當然,二蕭不是沒有共同的東西,他們都有著流浪漢式叛逆的性格,蕭軍在回憶中寫道:“不管天,不管地,不擔心明天的生活;蔑視一切,傲視一切……這種‘流浪漢’式的性格,我們也是共有的。”二人在一起也有很多幸福美好的回憶:
當年為了赴魯迅先生的宴請,蕭紅特地花了“七角五分錢”從“大拍賣”的鋪子里買了一塊布,為蕭軍縫制了一件新外套。對此,蕭軍回憶道:“她幾乎是不吃、不喝、不休地在縫制著,只見她美麗的、纖細的手指不停地在上下穿動著……”不到一天的時間,“一件新禮服”縫好了。蕭軍感嘆說:“我們那時的物質生活雖然是窮困的,但在愛情生活方面,卻是充實而飽滿的啊!”
蕭軍說:她單純、淳厚、倔強、有才能,我愛她。
蕭紅說:我愛蕭軍,今天還愛,他是個優秀的小說家,在思想上是同志,又是一同在患難中掙扎過來的!
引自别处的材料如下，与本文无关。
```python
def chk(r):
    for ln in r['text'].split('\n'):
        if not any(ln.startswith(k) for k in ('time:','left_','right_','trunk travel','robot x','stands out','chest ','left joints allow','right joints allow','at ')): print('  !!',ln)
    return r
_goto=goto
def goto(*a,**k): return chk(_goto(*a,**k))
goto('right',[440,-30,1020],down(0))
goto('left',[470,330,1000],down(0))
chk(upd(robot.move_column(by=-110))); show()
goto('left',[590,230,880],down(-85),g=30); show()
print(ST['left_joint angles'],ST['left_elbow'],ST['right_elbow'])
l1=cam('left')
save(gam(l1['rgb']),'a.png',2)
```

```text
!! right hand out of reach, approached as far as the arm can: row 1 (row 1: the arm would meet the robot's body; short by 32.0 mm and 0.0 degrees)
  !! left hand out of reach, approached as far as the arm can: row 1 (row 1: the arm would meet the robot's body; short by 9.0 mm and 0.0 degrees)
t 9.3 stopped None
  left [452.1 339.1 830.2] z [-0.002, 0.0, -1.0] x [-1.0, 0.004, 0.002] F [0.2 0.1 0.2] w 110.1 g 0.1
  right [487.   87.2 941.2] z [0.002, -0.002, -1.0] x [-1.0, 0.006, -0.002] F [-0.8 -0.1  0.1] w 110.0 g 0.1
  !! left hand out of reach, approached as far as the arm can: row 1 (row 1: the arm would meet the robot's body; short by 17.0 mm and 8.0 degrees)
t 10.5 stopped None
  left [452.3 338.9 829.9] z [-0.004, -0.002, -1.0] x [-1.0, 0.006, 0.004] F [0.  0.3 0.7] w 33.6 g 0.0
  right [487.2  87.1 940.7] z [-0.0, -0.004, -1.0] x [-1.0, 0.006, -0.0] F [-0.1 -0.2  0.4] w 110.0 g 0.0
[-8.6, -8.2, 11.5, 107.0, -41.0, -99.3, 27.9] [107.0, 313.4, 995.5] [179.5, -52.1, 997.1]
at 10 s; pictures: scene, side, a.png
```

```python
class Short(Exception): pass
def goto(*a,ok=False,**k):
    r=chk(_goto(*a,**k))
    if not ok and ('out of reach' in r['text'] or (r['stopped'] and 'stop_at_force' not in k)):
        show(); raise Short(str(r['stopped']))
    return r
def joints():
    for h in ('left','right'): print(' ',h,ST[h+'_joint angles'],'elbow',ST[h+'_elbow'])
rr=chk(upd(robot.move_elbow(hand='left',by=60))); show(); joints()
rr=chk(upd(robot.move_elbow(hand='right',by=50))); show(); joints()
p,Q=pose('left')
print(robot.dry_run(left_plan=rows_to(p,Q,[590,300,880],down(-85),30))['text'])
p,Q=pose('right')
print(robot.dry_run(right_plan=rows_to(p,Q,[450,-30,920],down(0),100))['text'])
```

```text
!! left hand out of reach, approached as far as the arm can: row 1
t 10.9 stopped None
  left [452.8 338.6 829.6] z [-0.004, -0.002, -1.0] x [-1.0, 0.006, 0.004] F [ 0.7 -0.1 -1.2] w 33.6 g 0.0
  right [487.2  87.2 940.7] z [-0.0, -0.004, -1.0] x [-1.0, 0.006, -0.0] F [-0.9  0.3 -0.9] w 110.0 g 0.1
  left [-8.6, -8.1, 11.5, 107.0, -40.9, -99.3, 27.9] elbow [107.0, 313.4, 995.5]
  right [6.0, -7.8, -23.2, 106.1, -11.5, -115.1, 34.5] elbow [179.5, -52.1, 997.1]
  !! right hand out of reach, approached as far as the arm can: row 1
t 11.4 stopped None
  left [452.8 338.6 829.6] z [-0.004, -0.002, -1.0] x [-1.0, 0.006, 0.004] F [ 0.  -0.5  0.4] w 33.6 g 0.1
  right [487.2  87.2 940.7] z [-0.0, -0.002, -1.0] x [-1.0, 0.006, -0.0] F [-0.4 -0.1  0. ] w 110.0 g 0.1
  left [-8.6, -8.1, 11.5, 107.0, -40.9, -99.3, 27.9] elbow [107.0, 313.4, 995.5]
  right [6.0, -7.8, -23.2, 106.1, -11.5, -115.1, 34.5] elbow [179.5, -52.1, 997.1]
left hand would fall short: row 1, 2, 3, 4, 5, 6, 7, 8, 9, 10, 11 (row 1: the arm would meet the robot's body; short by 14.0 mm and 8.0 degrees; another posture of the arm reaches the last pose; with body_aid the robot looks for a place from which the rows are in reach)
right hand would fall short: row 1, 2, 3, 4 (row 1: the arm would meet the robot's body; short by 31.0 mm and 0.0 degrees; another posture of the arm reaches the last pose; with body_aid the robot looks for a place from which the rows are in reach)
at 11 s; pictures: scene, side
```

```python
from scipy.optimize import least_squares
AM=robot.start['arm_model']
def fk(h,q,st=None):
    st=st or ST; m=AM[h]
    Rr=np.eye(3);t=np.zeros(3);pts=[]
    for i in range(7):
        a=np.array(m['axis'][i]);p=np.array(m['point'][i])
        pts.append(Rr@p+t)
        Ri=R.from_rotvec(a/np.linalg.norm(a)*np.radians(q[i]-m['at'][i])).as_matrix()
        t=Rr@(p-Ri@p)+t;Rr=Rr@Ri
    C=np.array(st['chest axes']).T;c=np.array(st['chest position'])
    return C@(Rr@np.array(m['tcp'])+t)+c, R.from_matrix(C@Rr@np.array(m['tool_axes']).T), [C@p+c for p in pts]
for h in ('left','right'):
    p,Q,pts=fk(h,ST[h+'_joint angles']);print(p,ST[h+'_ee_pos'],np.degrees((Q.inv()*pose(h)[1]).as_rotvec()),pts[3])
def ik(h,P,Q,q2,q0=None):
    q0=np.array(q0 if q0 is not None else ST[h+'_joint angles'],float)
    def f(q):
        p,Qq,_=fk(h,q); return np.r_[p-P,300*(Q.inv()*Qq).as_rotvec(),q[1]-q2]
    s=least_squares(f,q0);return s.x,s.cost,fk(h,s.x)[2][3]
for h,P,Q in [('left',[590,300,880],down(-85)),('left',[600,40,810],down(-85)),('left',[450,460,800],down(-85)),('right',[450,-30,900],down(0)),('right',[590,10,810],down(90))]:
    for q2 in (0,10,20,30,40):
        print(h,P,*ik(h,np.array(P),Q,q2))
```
西方有句話說得好,許許多多的時候,生活中的困境,並不是巫婆設下的陷阱,而是相愛的人,不知道如何表達愛,相愛而又有差異的人不知道如何生活在一起。雖然二人對彼此的人品和才學是相互欣賞的,但性格的不同卻帶來結合後日常生活的矛盾和煩惱。蕭紅的多愁善感、細膩自尊,特別依賴於愛,這豈是粗獷尚武的蕭軍所能完全理解、給予和欣賞的!多年後蕭軍依然堅持自己的看法:“我愛的是史湘雲或尤三姐那樣的人,不愛林黛玉、妙玉或薛寶釵……”
從二蕭的書信中還可以看到,他們也像平常的夫妻一樣,為了吃喝拉撒睡等雞毛蒜皮的小事而煩惱以致影響感情。比如,蕭紅總是“干涉”蕭軍一些生活細節,她在日本寫給蕭軍的信中說:“我告訴你的話,你一樣也不做,雖然小事,你就總使我不安心。”對於蕭紅的關心,蕭軍並不買賬,而是抱怨:“她自己已經如此,卻還總要‘干涉’我的生活上一些瑣事,什麼枕頭硬啦,被子薄啦,吃東西多啦,多吃水果啦……”“我的靈魂比她當然粗大、寬宏一些。她雖然‘崇敬’,但我以為她並不‘愛’具有這樣靈魂的人,相反的,她會感到它——這樣的靈魂——傷害到她的靈魂的自尊,因此她可能還憎恨它,最終要逃開它……她曾罵過我是具有‘強盜’一般靈魂的人!這確是傷害了我,如果我沒有類於這樣的靈魂,恐怕她是不會得救的!”